The Extended Terminal Interface (ETI) is a set of C library routines that promote the development of application programs displaying and manipulating windows, panels, menus, and forms and that run under UnixWare. ETI consists of

The routines are C functions and macros; many of them resemble routines in the standard C library. For example, there is a routine printw that behaves much like printf and another routine getch that behaves like getc. The automatic teller program at your bank might use printw to print its menus and getch to accept your requests for withdrawals (or, better yet, deposits). A visual screen editor like the UnixWare screen editor vi might also use these and other ETI routines.

A major feature of ETI is cursor optimization. Cursor optimization minimizes the amount a cursor has to move around a screen to update it. For example, if you designed a screen editor program with ETI routines and edited the sentence

ETI is a great package for creating forms and menus.

to read

ETI is the best package for creating forms and menus.

the program would change only ``the best'' in place of ``a great''. The other characters would be preserved. Because the amount of data transmitted--the output--is minimized, cursor optimization is also referred to as output optimization.

Cursor optimization takes care of updating the screen in a manner appropriate for the terminal on which an ETI program is run. This means that ETI can do whatever is required to update many different terminal types. It searches the terminfo database to find the correct description for a terminal.

How does cursor optimization help you and those who use your programs? First, it saves you time in describing in a program how you want to update screens. Second, it saves a user's time when the screen is updated. Third, it reduces the load on your system's communication lines when the updating takes place. Fourth, you do not have to worry about the myriad of terminals on which your program might be run.

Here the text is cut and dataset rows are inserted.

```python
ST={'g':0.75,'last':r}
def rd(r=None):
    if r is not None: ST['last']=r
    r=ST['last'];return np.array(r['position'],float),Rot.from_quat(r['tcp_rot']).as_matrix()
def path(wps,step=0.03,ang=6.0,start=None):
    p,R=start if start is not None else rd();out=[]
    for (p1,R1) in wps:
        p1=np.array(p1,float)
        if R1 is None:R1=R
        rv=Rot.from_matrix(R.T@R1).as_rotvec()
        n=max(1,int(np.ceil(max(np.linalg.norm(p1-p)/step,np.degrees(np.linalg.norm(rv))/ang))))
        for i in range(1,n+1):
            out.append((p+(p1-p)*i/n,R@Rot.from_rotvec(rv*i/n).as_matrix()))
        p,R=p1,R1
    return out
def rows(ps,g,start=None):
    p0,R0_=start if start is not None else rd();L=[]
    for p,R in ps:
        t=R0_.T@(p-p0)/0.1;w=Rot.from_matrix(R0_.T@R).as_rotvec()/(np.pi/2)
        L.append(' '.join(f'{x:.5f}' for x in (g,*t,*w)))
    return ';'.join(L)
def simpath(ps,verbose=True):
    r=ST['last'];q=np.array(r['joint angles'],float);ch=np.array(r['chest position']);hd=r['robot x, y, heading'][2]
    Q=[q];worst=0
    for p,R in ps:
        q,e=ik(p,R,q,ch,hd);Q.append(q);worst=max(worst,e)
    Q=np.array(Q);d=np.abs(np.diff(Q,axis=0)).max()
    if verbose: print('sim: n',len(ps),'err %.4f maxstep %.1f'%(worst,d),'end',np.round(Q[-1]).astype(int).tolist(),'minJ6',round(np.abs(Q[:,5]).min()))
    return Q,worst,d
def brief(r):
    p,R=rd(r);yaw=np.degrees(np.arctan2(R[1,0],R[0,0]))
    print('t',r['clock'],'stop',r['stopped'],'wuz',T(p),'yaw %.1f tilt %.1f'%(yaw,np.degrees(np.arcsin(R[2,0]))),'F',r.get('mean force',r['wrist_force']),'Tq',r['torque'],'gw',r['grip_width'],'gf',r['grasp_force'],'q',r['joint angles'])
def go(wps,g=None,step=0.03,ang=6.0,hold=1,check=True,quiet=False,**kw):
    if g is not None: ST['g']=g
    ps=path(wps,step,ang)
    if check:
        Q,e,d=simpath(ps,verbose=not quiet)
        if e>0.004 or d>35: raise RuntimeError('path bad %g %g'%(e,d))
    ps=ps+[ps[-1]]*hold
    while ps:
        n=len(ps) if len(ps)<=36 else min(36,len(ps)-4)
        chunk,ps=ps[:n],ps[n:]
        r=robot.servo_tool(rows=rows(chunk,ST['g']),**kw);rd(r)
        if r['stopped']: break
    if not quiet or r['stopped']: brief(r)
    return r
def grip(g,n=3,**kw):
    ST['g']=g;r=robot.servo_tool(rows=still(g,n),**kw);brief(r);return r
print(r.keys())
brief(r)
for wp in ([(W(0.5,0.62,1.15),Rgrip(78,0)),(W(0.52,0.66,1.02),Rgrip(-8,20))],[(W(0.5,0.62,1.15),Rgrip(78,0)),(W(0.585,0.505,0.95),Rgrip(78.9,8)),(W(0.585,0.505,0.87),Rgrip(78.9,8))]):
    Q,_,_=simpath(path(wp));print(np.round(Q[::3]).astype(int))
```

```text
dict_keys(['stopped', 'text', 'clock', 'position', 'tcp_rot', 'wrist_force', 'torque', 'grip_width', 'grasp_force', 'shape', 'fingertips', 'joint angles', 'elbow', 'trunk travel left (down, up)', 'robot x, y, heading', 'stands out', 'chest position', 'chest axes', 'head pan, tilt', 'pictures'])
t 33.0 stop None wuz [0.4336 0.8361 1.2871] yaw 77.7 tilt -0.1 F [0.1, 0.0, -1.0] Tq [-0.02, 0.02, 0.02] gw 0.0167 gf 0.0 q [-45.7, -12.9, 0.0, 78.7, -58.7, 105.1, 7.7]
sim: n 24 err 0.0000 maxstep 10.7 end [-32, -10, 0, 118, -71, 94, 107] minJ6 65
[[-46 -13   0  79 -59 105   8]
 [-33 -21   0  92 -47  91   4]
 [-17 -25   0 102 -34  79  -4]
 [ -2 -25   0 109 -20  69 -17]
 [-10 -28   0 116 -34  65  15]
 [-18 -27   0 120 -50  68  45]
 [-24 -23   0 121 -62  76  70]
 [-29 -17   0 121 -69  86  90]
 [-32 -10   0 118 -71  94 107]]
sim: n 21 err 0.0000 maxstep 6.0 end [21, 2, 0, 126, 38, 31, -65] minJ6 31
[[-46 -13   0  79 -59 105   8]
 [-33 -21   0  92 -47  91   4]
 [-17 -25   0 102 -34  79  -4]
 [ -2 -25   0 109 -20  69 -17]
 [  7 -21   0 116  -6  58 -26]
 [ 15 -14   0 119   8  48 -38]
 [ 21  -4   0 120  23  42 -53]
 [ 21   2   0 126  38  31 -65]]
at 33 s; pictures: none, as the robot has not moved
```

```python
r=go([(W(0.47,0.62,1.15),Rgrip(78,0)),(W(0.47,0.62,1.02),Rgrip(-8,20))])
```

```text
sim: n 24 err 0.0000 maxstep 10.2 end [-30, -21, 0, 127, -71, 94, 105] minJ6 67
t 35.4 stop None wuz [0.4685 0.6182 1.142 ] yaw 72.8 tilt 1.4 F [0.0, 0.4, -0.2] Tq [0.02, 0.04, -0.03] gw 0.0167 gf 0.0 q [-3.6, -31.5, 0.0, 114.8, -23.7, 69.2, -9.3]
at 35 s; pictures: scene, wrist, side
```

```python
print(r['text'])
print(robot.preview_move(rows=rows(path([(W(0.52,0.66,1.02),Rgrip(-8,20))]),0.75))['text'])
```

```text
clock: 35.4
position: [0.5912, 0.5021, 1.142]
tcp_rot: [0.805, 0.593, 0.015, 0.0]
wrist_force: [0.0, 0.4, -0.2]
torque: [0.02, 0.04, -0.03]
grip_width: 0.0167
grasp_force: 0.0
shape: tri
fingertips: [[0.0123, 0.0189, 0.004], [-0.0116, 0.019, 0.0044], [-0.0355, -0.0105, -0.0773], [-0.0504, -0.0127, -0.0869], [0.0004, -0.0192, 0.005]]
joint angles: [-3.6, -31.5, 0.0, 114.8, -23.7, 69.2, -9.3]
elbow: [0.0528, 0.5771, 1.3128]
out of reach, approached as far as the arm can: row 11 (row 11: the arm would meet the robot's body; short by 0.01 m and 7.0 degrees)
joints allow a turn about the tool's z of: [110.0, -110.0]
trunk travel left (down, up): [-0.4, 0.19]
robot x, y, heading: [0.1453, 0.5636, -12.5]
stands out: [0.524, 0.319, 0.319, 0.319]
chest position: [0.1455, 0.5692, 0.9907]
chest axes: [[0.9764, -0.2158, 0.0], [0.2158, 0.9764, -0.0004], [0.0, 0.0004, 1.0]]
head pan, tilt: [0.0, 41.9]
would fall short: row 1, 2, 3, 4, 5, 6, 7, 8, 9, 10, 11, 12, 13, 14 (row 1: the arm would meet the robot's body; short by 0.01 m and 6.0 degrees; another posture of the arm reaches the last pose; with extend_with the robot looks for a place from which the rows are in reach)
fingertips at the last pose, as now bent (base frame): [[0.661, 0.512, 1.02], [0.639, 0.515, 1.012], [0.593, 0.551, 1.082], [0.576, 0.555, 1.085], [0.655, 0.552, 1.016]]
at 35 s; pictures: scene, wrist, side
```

Here is a simple ETI program. It uses some of the basic ETI routines to move a cursor to the middle of a terminal screen and print the character string BullsEye. For now, just look at their names and you will get an idea of what each of them does:

   #include <curses.h>

main() { initscr();

move( LINES/2 - 1, COLS/2 - 4 ); addstr("Bulls"); refresh(); addstr("Eye"); refresh(); endwin(); }

A simple ETI program

For complete information on ETI, see ``The Extended Terminal Interface (ETI)''.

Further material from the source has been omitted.